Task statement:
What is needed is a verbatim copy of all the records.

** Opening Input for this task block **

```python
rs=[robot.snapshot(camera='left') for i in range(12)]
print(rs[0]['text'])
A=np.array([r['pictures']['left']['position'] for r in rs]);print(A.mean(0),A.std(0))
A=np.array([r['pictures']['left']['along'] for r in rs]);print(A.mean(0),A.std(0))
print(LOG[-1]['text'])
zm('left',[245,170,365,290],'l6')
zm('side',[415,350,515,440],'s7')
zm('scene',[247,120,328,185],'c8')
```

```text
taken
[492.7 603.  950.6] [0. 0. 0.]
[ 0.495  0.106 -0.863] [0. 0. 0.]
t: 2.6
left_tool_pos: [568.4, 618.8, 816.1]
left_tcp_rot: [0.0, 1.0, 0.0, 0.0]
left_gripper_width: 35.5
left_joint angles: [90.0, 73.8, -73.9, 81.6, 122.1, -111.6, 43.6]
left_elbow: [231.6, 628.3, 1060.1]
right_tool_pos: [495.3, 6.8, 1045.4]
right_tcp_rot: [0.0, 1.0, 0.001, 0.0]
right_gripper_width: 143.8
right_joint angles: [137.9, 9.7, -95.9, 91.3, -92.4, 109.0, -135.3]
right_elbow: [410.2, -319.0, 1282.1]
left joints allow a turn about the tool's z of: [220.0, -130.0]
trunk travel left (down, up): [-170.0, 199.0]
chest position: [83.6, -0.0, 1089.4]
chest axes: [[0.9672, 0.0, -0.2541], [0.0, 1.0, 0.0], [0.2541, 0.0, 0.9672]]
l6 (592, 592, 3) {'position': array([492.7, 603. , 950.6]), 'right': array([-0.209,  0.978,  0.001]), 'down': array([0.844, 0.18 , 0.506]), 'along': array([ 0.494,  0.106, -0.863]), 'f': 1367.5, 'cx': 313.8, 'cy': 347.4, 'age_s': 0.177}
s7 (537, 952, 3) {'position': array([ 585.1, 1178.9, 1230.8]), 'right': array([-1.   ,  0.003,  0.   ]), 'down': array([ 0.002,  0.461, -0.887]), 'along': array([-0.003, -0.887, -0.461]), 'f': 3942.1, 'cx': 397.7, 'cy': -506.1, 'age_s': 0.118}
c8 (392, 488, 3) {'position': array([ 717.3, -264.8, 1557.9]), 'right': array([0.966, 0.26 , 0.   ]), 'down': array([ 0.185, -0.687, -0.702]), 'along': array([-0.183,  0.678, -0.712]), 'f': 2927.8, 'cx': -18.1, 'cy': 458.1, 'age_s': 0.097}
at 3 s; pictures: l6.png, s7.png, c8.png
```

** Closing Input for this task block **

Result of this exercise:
```python
rs=[robot.snapshot(camera='left') for i in range(12)]
print(rs[0]['text'])
A=np.array([r['pictures']['left']['position'] for r in rs]);print(A.mean(0),A.std(0))
A=np.array([r['pictures']['left']['along'] for r in rs]);print(A.mean(0),A.std(0))
print(LOG[-1]['text'])
zm('left',[245,170,365,290],'l6')
zm('side',[415,350,515,440],'s7')
zm('scene',[247,120,328,185],'c8')
```

```text
taken
[492.7 603.  950.6] [0. 0. 0.]
[ 0.495  0.106 -0.863] [0. 0. 0.]
t: 2.6
left_tool_pos: [568.4, 618.8, 816.1]
left_tcp_rot: [0.0, 1.0, 0.0, 0.0]
left_gripper_width: 35.5
left_joint angles: [90.0, 73.8, -73.9, 81.6, 122.1, -111.6, 43.6]
left_elbow: [231.6, 628.3, 1060.1]
right_tool_pos: [495.3, 6.8, 1045.4]
right_tcp_rot: [0.0, 1.0, 0.001, 0.0]
right_gripper_width: 143.8
right_joint angles: [137.9, 9.7, -95.9, 91.3, -92.4, 109.0, -135.3]
right_elbow: [410.2, -319.0, 1282.1]
left joints allow a turn about the tool's z of: [220.0, -130.0]
trunk travel left (down, up): [-170.0, 199.0]
chest position: [83.6, -0.0, 1089.4]
chest axes: [[0.9672, 0.0, -0.2541], [0.0, 1.0, 0.0], [0.2541, 0.0, 0.9672]]
l6 (592, 592, 3) {'position': array([492.7, 603. , 950.6]), 'right': array([-0.209,  0.978,  0.001]), 'down': array([0.844, 0.18 , 0.506]), 'along': array([ 0.494,  0.106, -0.863]), 'f': 1367.5, 'cx': 313.8, 'cy': 347.4, 'age_s': 0.177}
s7 (537, 952, 3) {'position': array([ 585.1, 1178.9, 1230.8]), 'right': array([-1.   ,  0.003,  0.   ]), 'down': array([ 0.002,  0.461, -0.887]), 'along': array([-0.003, -0.887, -0.461]), 'f': 3942.1, 'cx': 397.7, 'cy': -506.1, 'age_s': 0.118}
c8 (392, 488, 3) {'position': array([ 717.3, -264.8, 1557.9]), 'right': array([0.966, 0.26 , 0.   ]), 'down': array([ 0.185, -0.687, -0.702]), 'along': array([-0.183,  0.678, -0.712]), 'f': 2927.8, 'cx': -18.1, 'cy': 458.1, 'age_s': 0.097}
at 3 s; pictures: l6.png, s7.png, c8.png
```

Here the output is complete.